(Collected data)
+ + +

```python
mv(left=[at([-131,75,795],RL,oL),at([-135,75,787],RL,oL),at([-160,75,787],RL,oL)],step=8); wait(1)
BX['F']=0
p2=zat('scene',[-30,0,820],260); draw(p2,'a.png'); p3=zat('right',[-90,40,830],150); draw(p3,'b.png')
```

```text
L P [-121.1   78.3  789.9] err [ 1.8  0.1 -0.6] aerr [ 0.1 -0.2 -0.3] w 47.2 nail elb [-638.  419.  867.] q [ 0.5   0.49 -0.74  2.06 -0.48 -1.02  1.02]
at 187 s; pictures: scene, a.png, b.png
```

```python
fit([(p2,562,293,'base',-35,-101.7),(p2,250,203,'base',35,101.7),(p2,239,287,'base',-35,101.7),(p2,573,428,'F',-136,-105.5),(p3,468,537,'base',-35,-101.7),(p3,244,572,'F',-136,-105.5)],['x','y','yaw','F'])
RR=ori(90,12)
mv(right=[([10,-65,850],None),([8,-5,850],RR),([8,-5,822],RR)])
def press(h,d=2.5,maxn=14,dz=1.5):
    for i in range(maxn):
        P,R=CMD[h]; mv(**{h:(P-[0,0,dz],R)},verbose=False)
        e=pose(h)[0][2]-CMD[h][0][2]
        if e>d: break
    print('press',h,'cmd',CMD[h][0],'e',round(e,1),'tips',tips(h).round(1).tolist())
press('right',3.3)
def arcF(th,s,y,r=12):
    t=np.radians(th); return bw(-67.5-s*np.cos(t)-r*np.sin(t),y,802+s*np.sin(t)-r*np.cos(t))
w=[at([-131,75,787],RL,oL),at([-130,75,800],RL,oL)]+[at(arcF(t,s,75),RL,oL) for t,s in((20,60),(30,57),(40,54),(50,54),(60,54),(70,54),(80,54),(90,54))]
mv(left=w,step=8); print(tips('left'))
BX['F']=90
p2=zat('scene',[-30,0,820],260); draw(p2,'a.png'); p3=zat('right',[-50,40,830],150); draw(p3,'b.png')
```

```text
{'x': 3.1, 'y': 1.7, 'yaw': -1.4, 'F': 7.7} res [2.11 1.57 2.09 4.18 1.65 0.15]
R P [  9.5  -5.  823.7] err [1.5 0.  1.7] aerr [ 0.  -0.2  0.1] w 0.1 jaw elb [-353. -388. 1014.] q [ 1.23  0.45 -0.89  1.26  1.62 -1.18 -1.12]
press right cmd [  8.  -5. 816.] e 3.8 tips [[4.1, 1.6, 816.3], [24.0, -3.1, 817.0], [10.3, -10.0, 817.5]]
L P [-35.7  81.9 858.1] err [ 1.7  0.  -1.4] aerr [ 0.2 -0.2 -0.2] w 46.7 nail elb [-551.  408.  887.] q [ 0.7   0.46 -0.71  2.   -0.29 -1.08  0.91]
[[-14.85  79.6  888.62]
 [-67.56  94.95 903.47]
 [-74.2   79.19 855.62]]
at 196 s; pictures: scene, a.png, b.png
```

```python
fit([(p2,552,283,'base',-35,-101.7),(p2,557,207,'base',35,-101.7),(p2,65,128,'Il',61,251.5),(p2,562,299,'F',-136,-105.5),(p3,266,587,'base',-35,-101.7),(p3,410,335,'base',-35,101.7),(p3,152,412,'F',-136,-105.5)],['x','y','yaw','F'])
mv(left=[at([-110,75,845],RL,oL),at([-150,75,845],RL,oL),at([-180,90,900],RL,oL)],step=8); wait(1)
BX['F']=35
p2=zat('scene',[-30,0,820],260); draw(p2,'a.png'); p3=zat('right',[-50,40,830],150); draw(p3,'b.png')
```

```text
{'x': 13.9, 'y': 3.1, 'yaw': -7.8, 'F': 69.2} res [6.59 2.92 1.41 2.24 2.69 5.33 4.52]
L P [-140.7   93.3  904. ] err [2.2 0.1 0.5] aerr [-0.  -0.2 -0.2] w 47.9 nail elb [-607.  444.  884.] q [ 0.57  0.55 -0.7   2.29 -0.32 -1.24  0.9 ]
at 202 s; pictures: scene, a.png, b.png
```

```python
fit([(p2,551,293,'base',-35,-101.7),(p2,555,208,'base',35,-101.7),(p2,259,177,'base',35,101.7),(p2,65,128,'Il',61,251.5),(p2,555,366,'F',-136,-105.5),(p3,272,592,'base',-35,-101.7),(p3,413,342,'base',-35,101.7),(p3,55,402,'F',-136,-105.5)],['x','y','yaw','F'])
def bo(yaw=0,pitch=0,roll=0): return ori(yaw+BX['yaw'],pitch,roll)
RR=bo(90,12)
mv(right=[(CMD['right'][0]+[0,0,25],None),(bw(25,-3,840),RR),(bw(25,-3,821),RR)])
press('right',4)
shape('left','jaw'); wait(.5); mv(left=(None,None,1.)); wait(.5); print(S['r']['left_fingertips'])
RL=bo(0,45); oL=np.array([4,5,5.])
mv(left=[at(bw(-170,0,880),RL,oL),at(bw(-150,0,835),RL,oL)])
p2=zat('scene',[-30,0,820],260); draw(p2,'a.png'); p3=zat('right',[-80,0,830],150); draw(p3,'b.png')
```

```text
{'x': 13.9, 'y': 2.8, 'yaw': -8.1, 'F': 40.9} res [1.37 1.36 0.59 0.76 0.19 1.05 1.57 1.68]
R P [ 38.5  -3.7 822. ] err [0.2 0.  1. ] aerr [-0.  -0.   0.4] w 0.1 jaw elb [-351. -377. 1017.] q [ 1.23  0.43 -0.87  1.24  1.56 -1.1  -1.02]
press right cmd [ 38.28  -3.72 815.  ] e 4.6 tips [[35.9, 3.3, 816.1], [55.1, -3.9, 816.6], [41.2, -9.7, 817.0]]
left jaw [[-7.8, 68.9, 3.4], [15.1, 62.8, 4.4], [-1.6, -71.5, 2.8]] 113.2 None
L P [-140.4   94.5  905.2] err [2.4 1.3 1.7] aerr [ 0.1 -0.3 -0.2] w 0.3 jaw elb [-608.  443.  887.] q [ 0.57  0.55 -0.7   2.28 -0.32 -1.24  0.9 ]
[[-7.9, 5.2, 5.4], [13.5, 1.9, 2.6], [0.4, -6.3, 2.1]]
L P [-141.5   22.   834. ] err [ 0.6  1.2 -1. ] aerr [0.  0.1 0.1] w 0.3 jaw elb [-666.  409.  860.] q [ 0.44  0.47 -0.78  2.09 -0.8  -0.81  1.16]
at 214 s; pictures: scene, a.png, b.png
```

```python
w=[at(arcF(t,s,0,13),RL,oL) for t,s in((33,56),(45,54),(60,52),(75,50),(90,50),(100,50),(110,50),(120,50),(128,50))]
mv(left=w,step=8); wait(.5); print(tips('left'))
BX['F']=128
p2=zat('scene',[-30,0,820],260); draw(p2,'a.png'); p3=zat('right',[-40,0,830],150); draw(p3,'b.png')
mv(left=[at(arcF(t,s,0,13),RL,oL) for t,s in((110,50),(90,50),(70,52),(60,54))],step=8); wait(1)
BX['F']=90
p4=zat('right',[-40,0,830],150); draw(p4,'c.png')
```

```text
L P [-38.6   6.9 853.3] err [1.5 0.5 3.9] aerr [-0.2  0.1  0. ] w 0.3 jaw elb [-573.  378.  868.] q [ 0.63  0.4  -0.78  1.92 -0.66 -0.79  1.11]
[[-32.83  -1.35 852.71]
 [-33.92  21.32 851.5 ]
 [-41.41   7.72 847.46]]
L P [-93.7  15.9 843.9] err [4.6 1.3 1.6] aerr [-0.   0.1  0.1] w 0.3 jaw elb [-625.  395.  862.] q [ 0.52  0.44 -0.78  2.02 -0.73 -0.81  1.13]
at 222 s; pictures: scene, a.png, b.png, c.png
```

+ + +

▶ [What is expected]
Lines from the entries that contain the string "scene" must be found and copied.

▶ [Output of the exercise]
p2=zat('scene',[-30,0,820],260); draw(p2,'a.png'); p3=zat('right',[-90,40,830],150); draw(p3,'b.png')
at 187 s; pictures: scene, a.png, b.png
p2=zat('scene',[-30,0,820],260); draw(p2,'a.png'); p3=zat('right',[-50,40,830],150); draw(p3,'b.png')
at 196 s; pictures: scene, a.png, b.png
p2=zat('scene',[-30,0,820],260); draw(p2,'a.png'); p3=zat('right',[-50,40,830],150); draw(p3,'b.png')
at 202 s; pictures: scene, a.png, b.png
p2=zat('scene',[-30,0,820],260); draw(p2,'a.png'); p3=zat('right',[-80,0,830],150); draw(p3,'b.png')
at 214 s; pictures: scene, a.png, b.png
p2=zat('scene',[-30,0,820],260); draw(p2,'a.png'); p3=zat('right',[-40,0,830],150); draw(p3,'b.png')
at 222 s; pictures: scene, a.png, b.png, c.png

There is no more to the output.